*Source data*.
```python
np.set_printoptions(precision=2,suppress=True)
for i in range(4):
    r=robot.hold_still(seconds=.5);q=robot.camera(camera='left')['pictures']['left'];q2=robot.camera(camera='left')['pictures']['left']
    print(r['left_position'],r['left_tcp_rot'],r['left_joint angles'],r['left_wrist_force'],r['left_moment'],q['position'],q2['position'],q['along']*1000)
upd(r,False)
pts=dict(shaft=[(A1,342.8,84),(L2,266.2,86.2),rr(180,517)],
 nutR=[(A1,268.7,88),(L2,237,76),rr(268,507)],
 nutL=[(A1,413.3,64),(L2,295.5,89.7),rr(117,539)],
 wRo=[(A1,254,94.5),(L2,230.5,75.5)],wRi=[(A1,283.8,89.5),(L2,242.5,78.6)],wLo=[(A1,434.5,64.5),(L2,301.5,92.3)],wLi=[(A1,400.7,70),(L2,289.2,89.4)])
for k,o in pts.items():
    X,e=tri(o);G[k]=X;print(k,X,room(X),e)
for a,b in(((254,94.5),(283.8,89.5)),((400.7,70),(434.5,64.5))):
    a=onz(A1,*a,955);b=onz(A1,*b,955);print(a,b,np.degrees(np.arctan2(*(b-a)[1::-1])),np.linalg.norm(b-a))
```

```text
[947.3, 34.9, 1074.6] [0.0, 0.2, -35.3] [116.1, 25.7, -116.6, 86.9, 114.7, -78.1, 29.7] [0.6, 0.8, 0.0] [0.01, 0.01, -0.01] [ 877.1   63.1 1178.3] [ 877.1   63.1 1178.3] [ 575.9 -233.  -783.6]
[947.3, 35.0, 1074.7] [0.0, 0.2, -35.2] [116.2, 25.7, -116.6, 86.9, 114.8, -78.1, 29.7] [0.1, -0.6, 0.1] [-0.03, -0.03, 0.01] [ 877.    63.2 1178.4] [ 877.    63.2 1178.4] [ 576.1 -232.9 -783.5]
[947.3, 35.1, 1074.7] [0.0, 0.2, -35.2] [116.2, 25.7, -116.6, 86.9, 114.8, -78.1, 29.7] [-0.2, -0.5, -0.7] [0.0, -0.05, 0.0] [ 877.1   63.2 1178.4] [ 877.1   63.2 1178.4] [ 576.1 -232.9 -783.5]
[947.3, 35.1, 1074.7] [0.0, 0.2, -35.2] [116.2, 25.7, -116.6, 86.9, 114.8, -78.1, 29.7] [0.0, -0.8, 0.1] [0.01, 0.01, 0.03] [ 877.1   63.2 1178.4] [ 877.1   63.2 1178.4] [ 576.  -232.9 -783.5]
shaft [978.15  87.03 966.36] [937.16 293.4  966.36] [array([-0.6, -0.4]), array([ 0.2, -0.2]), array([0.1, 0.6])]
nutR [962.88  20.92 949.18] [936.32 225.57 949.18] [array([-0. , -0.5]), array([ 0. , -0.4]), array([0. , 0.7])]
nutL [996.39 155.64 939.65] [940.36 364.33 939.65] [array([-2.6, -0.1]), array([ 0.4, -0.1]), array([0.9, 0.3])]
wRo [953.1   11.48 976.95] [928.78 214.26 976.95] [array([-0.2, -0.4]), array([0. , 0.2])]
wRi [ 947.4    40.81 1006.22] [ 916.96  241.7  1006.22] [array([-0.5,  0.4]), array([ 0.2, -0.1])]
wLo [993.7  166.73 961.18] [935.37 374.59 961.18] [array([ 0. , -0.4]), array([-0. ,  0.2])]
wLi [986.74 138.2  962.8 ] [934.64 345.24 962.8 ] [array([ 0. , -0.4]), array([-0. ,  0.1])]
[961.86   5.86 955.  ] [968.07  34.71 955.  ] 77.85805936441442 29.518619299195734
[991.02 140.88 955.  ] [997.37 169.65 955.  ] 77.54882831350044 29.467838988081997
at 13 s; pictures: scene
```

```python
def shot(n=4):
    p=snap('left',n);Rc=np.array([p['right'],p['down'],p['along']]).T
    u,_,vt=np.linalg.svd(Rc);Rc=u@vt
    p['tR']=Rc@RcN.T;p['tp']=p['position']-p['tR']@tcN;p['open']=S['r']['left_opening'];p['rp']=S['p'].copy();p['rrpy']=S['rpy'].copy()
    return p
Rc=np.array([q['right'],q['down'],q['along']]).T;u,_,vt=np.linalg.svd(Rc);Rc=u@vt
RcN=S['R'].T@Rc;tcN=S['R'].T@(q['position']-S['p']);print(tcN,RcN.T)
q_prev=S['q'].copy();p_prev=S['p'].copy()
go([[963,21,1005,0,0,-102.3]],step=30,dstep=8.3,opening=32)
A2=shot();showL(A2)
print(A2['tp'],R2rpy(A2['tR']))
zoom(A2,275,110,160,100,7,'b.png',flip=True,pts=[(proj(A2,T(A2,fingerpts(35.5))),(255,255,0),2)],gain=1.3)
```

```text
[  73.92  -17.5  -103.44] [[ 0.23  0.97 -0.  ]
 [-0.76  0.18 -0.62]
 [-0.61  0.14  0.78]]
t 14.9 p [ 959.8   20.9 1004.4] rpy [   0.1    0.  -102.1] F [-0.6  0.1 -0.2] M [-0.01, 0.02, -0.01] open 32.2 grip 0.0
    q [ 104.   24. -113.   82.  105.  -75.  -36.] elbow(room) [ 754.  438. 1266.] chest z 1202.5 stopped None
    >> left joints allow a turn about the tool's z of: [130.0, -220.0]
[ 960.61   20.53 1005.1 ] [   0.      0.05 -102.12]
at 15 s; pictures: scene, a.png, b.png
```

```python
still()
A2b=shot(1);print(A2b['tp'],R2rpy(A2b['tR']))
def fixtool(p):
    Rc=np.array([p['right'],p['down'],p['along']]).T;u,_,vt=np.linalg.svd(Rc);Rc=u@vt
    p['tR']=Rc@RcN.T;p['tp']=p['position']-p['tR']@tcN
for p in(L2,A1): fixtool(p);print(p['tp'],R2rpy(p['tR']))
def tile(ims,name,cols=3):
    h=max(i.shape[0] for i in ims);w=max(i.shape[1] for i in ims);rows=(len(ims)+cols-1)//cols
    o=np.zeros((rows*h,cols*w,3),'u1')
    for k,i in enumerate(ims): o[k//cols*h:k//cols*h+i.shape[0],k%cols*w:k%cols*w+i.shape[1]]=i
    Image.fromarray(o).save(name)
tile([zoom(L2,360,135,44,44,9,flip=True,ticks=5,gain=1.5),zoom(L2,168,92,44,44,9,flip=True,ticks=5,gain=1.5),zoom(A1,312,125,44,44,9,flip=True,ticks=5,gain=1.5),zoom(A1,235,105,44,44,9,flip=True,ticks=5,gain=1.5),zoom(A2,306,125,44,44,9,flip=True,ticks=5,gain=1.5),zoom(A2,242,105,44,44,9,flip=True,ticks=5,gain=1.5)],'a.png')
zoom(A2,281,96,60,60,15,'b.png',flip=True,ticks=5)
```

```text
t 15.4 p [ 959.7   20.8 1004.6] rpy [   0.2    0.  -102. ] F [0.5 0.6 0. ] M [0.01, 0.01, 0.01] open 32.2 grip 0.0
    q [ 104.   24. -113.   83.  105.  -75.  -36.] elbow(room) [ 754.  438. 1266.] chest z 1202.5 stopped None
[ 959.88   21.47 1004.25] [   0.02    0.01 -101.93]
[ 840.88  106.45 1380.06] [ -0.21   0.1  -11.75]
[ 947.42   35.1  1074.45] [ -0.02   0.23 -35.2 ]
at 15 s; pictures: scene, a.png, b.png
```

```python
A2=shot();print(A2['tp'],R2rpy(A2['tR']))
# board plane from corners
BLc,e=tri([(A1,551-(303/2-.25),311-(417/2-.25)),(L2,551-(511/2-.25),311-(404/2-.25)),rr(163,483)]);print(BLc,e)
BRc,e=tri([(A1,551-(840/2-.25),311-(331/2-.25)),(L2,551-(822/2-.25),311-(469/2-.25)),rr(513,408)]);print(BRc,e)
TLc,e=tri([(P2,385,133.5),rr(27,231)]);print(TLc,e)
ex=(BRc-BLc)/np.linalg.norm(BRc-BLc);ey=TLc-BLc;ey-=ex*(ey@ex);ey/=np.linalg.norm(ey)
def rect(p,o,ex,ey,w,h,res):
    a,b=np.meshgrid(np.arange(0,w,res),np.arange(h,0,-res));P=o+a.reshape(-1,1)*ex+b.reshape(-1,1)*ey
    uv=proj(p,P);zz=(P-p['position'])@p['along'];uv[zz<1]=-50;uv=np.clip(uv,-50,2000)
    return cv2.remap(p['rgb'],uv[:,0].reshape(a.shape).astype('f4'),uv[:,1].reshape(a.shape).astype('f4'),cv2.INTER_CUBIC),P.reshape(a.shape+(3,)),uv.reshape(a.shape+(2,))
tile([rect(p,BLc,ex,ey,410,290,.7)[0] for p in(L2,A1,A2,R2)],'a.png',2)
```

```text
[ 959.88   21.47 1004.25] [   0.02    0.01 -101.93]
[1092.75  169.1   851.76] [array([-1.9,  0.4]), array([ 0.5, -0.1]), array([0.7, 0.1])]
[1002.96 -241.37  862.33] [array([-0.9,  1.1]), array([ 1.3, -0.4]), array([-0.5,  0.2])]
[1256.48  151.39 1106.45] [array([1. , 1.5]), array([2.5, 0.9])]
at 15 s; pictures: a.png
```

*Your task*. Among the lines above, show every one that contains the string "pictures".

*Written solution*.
    r=robot.hold_still(seconds=.5);q=robot.camera(camera='left')['pictures']['left'];q2=robot.camera(camera='left')['pictures']['left']
at 13 s; pictures: scene
at 15 s; pictures: scene, a.png, b.png
at 15 s; pictures: scene, a.png, b.png
at 15 s; pictures: a.png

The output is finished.